5. Deferral of import VAT
- The Guide is silent regarding the time frame for implementation of the import VAT deferral mechanism envisaged under the Bahrain VAT Law and states that “Further detail will be provided in due course”.
- The NBR would have full discretion as to whether to permit a taxable person to defer the payment of VAT on the import of goods.
- Where the importer has received the authorization to defer the payment of import VAT, his VAT Account Number will be flagged to Bahrain Customs Affairs as authorized for VAT payment deferral.
- Where the payment of import tax has been deferred to the taxable person’s tax return, the taxable person will be able to also report this VAT as a recoverable input tax within the same tax return (provided all the conditions for recovery are met at that time, including the customs documentation supporting the deferral of payment).
6. Export of goods
- It is the supplier’s responsibility to check that all of the conditions to apply VAT at the zero-rate are met and to retain the necessary supporting evidence. The supplier is expected to treat a supply of goods as a local supply of goods if the evidence is not satisfactory/ sufficient.

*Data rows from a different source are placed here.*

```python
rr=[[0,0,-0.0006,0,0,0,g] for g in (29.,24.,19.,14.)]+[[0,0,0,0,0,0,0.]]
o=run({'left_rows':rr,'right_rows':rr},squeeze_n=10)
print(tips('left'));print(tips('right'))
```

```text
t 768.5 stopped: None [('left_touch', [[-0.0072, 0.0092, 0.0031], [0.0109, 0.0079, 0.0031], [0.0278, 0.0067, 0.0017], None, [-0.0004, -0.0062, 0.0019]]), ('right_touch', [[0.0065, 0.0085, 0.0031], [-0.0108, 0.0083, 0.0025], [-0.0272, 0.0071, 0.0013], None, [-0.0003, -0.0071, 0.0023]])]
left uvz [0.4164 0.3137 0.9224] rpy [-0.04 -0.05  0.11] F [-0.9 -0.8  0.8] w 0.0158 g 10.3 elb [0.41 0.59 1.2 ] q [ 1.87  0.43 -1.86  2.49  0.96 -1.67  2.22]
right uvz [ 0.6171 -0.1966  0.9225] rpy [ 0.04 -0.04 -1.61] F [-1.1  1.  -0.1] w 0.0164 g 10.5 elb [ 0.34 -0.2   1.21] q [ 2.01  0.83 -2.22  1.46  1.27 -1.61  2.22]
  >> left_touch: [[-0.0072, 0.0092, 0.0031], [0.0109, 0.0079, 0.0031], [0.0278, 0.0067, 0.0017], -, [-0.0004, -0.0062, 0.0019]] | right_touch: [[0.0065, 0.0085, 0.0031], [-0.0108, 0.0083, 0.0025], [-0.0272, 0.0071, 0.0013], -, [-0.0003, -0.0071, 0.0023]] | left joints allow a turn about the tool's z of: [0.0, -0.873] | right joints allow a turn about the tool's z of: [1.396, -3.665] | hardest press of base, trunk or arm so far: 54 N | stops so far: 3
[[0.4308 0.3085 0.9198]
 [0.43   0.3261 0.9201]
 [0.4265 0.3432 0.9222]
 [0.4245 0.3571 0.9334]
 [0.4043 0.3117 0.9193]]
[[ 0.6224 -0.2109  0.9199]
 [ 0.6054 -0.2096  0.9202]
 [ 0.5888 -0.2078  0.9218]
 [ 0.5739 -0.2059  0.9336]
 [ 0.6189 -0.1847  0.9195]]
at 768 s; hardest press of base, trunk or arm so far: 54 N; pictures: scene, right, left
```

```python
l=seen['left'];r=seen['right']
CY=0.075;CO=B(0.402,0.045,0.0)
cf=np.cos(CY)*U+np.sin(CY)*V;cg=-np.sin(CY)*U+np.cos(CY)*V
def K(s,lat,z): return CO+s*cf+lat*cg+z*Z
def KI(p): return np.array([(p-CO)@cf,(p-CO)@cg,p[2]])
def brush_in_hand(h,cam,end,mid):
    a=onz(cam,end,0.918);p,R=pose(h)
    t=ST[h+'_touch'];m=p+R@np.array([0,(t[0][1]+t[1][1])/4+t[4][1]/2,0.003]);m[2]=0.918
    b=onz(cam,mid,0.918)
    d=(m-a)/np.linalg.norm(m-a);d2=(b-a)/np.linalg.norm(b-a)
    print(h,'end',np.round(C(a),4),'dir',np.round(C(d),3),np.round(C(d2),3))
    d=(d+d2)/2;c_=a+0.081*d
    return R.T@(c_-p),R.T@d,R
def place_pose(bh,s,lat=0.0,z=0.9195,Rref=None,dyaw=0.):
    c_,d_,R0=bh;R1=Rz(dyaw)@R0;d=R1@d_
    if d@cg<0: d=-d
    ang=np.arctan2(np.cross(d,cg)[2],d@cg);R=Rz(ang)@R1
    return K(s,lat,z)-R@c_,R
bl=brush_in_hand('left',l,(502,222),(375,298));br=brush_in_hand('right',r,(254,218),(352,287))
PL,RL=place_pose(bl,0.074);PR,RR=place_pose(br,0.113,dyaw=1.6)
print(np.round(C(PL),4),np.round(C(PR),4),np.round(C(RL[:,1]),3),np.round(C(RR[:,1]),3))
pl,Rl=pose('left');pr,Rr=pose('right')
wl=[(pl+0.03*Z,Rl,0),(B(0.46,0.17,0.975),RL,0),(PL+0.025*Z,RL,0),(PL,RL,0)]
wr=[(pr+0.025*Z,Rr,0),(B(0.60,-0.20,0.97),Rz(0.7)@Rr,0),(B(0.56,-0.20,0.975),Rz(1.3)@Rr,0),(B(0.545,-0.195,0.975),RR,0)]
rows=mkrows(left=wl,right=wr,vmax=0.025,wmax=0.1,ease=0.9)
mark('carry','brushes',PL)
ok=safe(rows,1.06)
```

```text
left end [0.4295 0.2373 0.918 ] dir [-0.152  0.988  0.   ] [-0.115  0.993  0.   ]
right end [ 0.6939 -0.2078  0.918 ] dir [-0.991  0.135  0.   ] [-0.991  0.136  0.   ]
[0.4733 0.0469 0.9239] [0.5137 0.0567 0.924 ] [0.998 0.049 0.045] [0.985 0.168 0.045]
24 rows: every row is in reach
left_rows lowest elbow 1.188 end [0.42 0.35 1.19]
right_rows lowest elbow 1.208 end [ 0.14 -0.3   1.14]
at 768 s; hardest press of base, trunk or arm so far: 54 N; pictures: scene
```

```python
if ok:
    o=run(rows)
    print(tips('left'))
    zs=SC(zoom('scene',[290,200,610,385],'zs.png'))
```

- Goods sold in shops located in the departure areas of an airport or port in Bahrain are subject to VAT at the zero-rate, subject to fulfilment of certain conditions. The sale of food and beverages meant to be consumed immediately as well as the supplies of services performed in departure areas would be subject to VAT at the standard rate.
- Supply of goods with shipping starting from a place outside Bahrain to a place outside Bahrain does not fall within the scope of the Bahrain VAT Law and would be disregarded from a Bahrain VAT perspective.
7. Reverse charge mechanism
- The customer liable to account for VAT under the reverse-charge mechanism is required to record the VAT amount due, in Bahraini Dinars, on the invoice issued to him by the supplier and the VAT amount can be written in pen.
- In cases where a non-resident supplier is registered for VAT in Bahrain and supplies goods or services in Bahrain to both taxable persons and non-taxable persons, the non-resident supplier must issue valid tax invoices for his supplies. When issued to customer taxable persons, the supplier must not charge VAT but may quote “supply subject to reverse-charge mechanism” on his tax invoices.